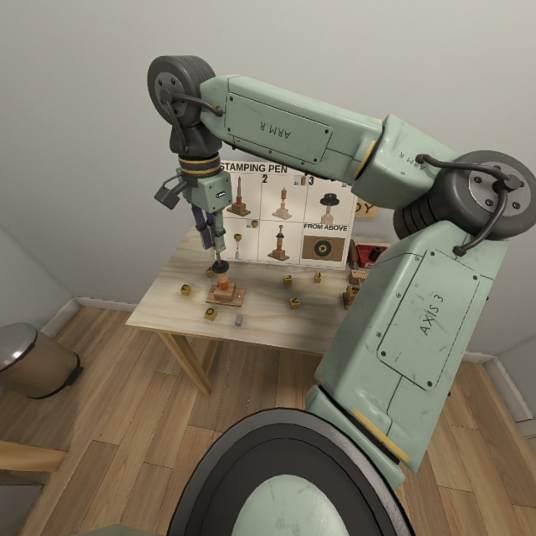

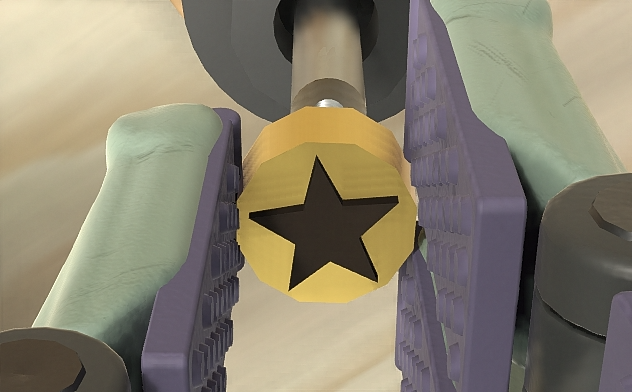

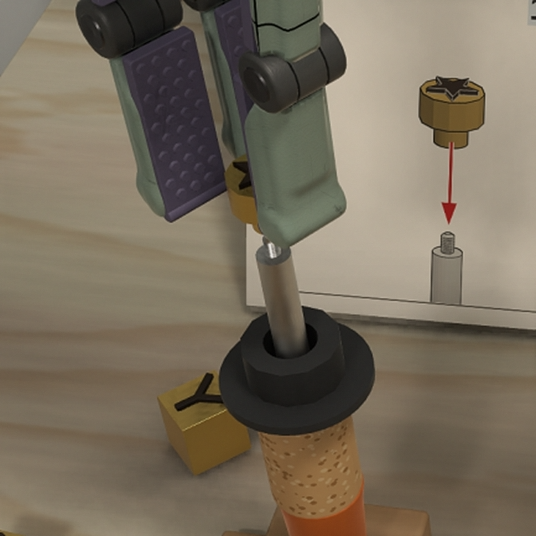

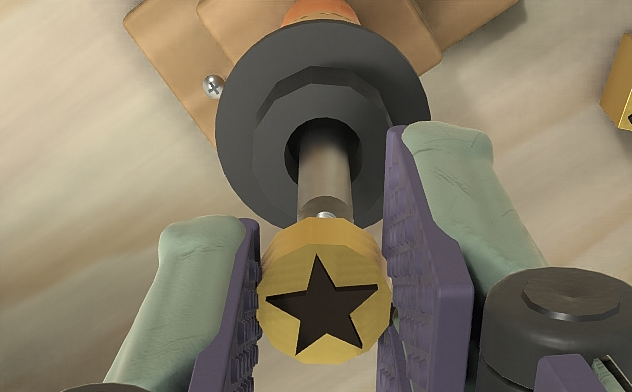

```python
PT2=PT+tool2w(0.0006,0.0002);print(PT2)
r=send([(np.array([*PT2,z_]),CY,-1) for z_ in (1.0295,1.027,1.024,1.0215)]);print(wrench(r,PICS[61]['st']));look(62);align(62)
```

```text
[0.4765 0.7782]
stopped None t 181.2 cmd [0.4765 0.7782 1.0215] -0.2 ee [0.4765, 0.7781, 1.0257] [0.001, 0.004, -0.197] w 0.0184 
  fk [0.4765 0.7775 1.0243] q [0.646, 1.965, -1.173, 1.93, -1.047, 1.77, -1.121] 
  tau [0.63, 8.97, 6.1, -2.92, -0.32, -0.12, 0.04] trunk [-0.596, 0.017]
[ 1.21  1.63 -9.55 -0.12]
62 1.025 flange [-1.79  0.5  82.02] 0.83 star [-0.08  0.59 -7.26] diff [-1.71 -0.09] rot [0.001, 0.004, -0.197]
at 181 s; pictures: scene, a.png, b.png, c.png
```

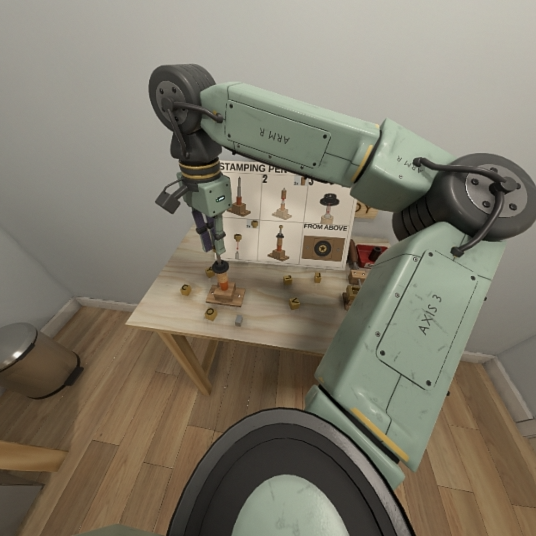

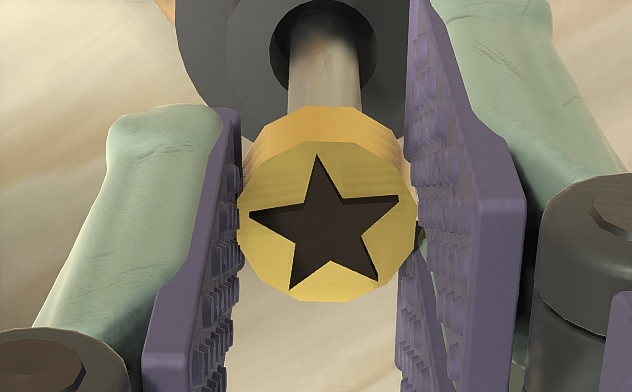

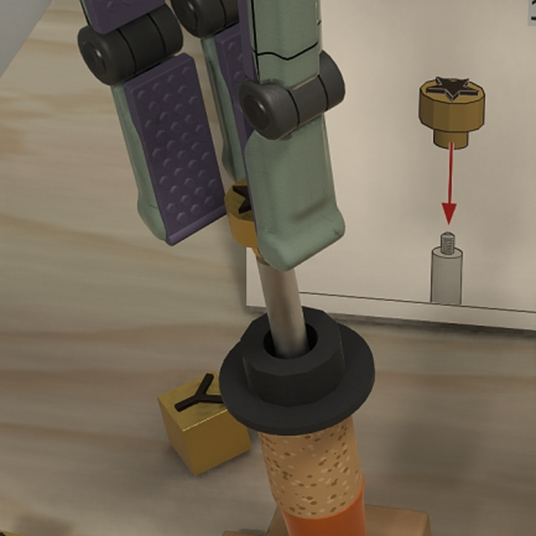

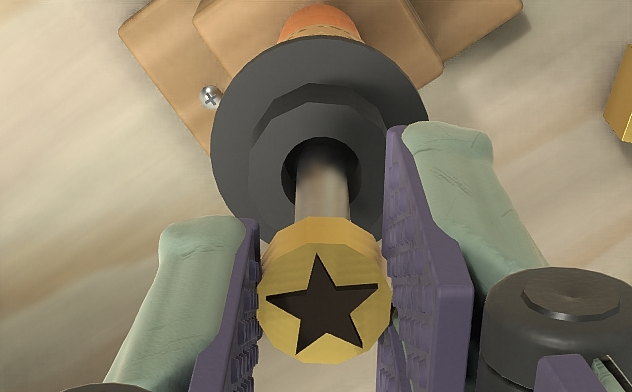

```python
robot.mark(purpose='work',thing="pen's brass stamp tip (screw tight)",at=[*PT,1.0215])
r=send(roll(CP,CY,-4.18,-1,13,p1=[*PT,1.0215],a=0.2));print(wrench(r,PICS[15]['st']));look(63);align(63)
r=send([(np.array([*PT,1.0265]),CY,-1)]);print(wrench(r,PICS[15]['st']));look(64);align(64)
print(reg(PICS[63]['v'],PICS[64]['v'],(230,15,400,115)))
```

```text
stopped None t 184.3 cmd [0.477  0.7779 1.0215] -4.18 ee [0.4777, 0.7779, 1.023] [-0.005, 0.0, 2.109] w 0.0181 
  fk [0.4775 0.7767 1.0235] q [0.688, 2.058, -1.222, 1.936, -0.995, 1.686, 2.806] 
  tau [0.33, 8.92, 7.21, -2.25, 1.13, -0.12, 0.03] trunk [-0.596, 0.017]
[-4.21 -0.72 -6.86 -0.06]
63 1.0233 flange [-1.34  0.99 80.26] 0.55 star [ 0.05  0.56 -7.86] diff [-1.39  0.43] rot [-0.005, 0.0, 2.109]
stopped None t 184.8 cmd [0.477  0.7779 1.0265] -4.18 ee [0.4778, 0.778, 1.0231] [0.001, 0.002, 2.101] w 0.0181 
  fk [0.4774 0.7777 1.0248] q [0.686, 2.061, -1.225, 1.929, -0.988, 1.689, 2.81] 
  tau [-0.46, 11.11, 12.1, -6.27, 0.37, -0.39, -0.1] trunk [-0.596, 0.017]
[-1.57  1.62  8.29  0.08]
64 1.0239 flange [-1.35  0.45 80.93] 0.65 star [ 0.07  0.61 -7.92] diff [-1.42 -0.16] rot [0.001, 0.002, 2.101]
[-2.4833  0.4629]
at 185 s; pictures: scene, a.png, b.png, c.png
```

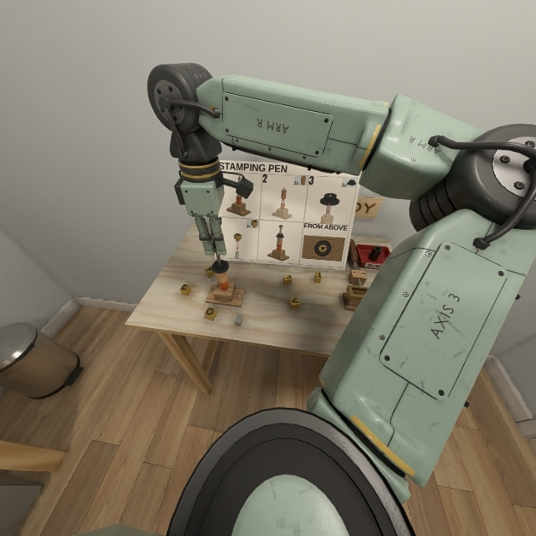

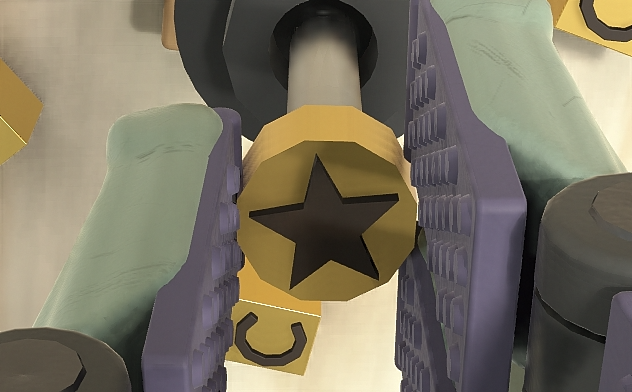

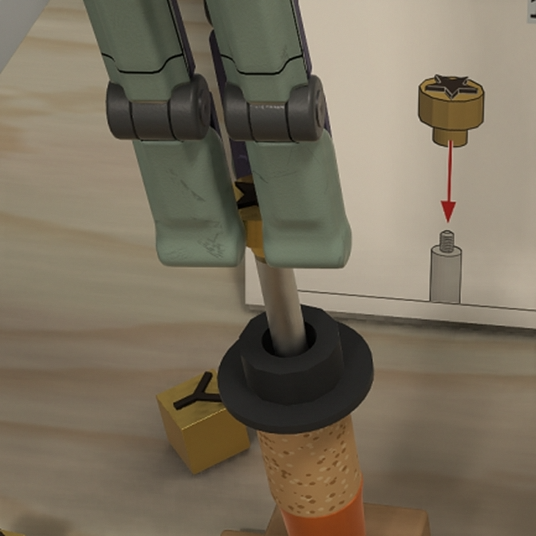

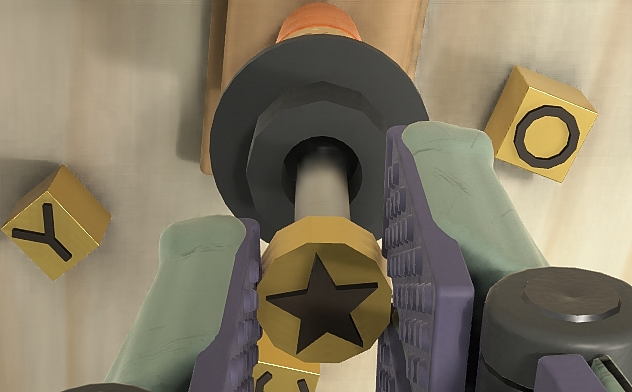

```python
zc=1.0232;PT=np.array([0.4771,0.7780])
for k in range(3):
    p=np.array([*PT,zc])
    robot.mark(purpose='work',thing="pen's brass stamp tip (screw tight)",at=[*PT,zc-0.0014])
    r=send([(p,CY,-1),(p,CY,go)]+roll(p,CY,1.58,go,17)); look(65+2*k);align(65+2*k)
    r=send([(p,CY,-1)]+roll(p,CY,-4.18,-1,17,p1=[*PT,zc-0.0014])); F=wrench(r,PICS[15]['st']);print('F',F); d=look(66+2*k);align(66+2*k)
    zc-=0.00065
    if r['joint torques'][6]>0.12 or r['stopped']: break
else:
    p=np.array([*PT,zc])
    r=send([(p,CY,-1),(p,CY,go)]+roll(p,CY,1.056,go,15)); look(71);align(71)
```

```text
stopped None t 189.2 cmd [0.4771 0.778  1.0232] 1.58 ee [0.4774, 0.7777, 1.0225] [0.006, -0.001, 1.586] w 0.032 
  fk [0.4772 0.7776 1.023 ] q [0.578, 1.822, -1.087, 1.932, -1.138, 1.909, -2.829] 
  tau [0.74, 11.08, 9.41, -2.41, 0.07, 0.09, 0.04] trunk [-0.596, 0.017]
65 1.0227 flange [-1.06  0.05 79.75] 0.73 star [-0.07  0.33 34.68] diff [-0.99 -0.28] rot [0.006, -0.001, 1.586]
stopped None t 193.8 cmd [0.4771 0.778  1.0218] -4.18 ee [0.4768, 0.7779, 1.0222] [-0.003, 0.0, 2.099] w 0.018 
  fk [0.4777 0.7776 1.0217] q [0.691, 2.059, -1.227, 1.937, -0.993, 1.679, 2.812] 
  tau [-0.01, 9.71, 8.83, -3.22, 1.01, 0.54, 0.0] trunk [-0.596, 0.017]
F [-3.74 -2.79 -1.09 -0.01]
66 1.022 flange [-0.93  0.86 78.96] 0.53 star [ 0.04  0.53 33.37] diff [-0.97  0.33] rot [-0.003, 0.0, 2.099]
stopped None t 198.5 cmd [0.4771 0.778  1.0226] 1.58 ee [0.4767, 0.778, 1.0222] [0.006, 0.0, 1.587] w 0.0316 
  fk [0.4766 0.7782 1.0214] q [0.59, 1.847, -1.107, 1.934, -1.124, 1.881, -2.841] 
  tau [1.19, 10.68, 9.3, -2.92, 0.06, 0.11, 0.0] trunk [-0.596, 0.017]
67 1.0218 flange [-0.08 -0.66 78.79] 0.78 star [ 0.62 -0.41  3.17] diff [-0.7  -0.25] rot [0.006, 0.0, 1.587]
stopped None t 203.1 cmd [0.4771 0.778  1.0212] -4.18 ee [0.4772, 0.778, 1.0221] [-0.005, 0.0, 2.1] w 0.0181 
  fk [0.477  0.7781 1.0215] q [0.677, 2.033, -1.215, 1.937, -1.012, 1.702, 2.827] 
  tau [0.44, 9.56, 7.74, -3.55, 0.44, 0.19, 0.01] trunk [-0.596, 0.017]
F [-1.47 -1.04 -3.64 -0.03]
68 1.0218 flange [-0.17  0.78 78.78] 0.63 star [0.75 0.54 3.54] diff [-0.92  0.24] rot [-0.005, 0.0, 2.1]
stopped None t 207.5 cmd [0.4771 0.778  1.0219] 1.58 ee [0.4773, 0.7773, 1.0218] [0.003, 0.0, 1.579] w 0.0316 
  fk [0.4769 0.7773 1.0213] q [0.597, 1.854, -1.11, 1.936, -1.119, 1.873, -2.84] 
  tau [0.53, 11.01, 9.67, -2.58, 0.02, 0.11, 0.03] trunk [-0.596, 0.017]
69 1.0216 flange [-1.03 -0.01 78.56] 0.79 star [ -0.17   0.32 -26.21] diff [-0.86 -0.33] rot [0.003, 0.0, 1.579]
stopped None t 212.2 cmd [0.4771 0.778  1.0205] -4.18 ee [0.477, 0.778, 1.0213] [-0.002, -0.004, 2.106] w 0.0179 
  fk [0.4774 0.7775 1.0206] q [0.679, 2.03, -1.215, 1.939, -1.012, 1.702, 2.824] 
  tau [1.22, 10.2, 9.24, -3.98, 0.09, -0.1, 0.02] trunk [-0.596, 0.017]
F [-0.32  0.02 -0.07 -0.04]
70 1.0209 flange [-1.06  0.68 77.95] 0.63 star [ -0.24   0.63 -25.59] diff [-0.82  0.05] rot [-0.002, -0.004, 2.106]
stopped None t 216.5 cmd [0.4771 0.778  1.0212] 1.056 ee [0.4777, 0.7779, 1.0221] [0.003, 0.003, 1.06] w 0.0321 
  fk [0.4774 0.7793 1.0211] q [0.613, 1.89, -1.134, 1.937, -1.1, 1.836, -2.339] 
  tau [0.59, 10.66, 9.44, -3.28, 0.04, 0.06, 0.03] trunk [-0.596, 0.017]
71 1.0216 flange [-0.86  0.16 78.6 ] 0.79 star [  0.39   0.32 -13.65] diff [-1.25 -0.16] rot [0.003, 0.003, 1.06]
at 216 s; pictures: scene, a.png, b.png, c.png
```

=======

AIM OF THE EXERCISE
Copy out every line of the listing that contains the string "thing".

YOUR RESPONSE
robot.mark(purpose='work',thing="pen's brass stamp tip (screw tight)",at=[*PT,1.0215])
    robot.mark(purpose='work',thing="pen's brass stamp tip (screw tight)",at=[*PT,zc-0.0014])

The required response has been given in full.